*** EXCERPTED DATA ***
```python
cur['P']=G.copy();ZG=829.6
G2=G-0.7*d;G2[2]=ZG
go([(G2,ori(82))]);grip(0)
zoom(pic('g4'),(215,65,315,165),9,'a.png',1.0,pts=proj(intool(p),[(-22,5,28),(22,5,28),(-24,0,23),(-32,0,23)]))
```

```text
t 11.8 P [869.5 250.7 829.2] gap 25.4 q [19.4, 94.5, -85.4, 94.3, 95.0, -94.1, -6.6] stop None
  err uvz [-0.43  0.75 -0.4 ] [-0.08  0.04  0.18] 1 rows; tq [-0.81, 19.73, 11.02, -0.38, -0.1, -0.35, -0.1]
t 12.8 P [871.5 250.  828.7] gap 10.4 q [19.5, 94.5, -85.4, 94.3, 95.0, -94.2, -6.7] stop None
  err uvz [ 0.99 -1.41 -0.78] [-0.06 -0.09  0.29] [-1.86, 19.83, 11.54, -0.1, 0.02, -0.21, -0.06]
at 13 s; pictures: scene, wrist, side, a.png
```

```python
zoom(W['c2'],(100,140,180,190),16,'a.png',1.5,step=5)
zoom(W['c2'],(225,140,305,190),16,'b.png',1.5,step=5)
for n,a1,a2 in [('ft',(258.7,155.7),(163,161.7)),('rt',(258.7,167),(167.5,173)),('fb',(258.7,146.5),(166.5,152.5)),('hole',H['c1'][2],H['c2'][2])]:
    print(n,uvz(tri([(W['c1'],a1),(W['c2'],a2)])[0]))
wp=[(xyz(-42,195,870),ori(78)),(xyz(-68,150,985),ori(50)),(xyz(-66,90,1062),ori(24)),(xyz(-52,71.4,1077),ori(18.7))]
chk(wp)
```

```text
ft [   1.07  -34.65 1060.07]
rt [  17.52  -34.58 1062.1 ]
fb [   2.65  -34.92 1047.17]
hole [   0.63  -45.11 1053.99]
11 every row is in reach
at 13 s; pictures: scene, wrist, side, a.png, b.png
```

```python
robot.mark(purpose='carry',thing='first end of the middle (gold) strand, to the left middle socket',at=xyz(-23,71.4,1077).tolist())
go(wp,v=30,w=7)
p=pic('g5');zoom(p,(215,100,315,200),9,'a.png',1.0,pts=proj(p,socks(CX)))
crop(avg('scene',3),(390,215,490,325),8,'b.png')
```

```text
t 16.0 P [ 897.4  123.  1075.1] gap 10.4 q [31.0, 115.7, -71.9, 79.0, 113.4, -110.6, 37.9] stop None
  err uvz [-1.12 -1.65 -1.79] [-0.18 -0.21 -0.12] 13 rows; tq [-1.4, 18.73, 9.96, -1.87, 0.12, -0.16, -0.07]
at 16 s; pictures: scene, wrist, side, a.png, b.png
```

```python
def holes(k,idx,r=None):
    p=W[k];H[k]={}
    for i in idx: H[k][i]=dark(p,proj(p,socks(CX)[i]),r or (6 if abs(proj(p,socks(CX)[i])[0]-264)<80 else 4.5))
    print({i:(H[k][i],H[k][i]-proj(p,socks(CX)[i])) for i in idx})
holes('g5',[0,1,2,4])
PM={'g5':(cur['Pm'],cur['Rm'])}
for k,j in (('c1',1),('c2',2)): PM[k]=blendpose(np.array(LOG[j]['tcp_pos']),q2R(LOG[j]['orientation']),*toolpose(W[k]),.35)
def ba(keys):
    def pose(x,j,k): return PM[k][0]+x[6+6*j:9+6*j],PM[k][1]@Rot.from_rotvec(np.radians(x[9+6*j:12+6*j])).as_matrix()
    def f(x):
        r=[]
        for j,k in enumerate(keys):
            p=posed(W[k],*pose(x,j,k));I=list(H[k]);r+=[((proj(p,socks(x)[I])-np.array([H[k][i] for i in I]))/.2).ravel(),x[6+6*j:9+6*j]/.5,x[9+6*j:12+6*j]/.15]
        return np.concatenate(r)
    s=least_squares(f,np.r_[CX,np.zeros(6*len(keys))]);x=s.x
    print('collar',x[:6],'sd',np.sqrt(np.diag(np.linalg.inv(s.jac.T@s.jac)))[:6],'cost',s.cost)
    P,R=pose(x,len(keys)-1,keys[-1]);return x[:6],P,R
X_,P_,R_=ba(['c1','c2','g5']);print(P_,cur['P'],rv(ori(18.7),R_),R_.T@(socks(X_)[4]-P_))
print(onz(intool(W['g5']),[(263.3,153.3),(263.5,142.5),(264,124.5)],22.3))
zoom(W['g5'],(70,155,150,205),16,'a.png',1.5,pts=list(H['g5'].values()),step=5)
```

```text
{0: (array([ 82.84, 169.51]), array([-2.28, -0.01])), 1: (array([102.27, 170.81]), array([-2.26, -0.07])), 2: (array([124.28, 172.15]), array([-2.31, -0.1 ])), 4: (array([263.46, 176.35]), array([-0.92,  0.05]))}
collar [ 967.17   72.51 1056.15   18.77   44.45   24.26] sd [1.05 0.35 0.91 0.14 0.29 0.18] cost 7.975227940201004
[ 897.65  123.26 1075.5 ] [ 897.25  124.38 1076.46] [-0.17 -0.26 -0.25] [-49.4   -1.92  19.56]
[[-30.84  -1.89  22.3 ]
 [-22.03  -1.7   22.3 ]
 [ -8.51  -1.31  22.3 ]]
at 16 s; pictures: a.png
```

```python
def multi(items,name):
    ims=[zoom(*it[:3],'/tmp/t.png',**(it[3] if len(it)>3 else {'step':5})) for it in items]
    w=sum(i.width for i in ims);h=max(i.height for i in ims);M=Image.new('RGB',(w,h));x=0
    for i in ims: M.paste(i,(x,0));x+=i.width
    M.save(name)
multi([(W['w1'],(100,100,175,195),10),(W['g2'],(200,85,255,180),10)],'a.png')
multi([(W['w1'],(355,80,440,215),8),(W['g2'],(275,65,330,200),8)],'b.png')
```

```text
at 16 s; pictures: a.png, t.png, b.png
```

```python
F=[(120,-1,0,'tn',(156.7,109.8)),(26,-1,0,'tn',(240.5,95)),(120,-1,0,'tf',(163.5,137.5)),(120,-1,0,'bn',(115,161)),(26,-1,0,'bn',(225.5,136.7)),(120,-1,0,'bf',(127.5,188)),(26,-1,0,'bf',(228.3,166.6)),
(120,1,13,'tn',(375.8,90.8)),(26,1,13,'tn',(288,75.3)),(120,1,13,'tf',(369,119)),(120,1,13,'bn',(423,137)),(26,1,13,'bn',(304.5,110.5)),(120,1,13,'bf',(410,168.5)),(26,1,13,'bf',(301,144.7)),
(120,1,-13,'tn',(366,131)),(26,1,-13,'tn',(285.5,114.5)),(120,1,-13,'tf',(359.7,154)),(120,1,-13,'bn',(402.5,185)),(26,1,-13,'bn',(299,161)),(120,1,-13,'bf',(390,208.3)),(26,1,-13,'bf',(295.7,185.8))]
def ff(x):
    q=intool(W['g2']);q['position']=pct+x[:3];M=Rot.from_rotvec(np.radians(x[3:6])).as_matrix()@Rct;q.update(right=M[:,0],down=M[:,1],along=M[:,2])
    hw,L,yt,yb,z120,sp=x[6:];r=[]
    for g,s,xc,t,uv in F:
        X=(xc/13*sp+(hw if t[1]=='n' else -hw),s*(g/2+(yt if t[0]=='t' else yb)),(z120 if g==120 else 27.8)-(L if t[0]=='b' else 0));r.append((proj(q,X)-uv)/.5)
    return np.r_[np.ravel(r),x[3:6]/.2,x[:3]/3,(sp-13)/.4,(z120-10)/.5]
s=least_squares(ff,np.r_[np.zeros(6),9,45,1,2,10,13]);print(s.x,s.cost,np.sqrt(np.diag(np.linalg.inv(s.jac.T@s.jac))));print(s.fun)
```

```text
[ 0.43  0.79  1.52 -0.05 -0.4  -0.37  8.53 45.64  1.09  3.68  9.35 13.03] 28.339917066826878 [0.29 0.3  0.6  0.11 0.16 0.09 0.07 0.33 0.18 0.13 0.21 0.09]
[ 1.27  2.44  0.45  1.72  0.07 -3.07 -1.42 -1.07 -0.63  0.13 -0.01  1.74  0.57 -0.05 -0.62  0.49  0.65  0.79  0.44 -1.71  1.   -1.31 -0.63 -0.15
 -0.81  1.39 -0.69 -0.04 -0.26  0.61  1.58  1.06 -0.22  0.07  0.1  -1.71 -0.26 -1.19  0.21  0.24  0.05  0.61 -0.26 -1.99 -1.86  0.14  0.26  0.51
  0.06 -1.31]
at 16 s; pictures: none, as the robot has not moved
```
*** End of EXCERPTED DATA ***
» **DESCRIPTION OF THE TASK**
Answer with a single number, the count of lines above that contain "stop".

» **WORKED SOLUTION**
3